BC700年 ケルト人がポルトガル(ルシタニア)の地に入植
BC143年 ルシタニア戦争(-BC133年)ローマの属州に
411年 ゲルマン系スエビ人がスエビ王国を建国
415年 西ゴート王国の支配下
756年 後ウマイヤ朝の支配下
1139年 オーリッケの戦いでイスラムのムラービト朝を破る
1143年 ポルトガル王国成立。(カスティリャ王国による承認)
1415年 モロッコのセウタ攻略
エンリケ航海王子、アフリカ西岸の探検奨励
1488年 バルトロメウ・ディアス(喜望峰)到達
1493年 植民地分界線。(法王子午線)
1494年 トルデシリャス条約。新領土の分割方式を取り決める
1498年 バスコ・ダ・ガマ、カリカット到着
1500年 カプラル、ブラジル漂着
1509年 ディーウ沖海戦。マムルーク朝を破る
1510年 ゴアを植民地に。
1511年 マラッカ、モルッカ諸島到達
1529年 サラゴサ条約。スペインとポルトガルの境界をさだめる
1557年 明からマカオの居留権獲得
1580年 スペインのフェリぺ2世によってポルトガル併合
オランダに交易拠点を奪われていく
1640年 ポルトガル、スペインより独立。
1807年 ナポレオン戦争により、リスボンの王室はブラジルのリオデジャネイロへ遷都
1822年 ブラジル帝国。(ブラジル独立)
1910年 共和政に移行。

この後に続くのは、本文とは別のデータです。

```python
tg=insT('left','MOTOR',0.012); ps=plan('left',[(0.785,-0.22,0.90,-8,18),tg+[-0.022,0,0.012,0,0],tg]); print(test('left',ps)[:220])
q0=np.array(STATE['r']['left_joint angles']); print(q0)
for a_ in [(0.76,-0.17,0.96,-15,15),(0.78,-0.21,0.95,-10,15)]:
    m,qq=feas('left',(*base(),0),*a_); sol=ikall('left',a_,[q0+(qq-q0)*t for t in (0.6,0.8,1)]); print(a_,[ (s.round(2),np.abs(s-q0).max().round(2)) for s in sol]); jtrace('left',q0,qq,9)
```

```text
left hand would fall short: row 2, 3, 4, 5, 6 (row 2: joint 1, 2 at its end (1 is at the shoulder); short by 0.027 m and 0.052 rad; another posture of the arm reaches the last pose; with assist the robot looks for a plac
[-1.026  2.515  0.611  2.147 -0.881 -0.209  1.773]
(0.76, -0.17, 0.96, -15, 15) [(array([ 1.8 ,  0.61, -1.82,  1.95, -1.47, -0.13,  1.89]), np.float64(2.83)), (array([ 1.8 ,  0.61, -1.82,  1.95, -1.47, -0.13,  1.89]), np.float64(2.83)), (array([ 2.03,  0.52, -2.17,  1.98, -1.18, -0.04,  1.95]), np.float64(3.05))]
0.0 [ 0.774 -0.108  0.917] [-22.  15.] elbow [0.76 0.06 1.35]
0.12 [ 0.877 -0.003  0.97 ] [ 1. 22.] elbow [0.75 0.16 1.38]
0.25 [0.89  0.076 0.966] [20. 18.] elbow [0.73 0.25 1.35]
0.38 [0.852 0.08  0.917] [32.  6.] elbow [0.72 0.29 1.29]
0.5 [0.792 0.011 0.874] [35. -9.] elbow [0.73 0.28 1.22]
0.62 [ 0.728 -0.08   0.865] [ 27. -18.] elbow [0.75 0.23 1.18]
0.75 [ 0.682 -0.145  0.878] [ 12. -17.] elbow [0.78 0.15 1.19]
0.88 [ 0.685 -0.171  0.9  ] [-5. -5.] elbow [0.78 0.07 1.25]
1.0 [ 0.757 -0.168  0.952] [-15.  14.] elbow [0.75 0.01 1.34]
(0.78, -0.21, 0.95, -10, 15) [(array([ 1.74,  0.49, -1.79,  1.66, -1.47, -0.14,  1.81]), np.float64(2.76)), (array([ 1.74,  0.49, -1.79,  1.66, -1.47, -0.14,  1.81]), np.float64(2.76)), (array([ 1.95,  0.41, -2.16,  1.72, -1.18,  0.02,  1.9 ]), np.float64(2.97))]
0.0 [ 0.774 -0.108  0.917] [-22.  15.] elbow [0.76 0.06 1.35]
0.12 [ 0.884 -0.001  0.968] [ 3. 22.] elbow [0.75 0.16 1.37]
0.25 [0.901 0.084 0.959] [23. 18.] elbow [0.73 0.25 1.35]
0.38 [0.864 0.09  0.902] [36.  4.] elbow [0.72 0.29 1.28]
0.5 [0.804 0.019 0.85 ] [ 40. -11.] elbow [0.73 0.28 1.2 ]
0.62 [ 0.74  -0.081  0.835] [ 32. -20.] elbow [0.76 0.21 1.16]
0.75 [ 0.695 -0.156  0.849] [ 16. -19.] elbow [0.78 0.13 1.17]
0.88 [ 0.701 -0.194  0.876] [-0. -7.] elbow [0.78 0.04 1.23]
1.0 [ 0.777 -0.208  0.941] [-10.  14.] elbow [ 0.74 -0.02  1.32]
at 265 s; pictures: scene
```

ポルトガル共和国成立
1914年 第一次世界大戦。連合国として参観
1932年 サラザール政権(-1968年)。独裁体制の開始
1936年 スペイン内戦。フランコ支援
1939年 第二次世界大戦。中立
1945年 国際連合加盟
1949年 北大西洋条約機構(NATO)加盟
1974年 カーネーション革命。(ポルトガルの春)。民主化
1975年 アンゴラ・モザンビーク独立
1986年 ヨーロッバ共同体(EC)加盟
1998年 万国博覧会開催。(リスボン)
1999年 マカオ返還
1999年 ユーロ導入。(2002年から流通)








モンサント (Monsanto)


まるで落下した隕石で押しつぶされたような家が立ち並ぶ村モンサント。

ここは首都リスボンから車で約4時間、スペイン国境に近い小さな村。

758mの丘の中腹に広がる村の至る所に、花崗岩の巨石がごろごろ。
人々は巨石の間に家を建て、それ自体を家の壁や屋根として利用している。

聖なる山を意味するモンサントの名は、古来、丘の上に神殿があったことに由来。
人々は、巨石を聖なる力の象徴として崇め、ずっと共存してきたという。

巨石が置かれた家や、岩を並べて作られた石畳の小道は、村の景色と一体化しており、
独特の光景の中に、どこかほっとする懐かしさが感じられる不思議な村である。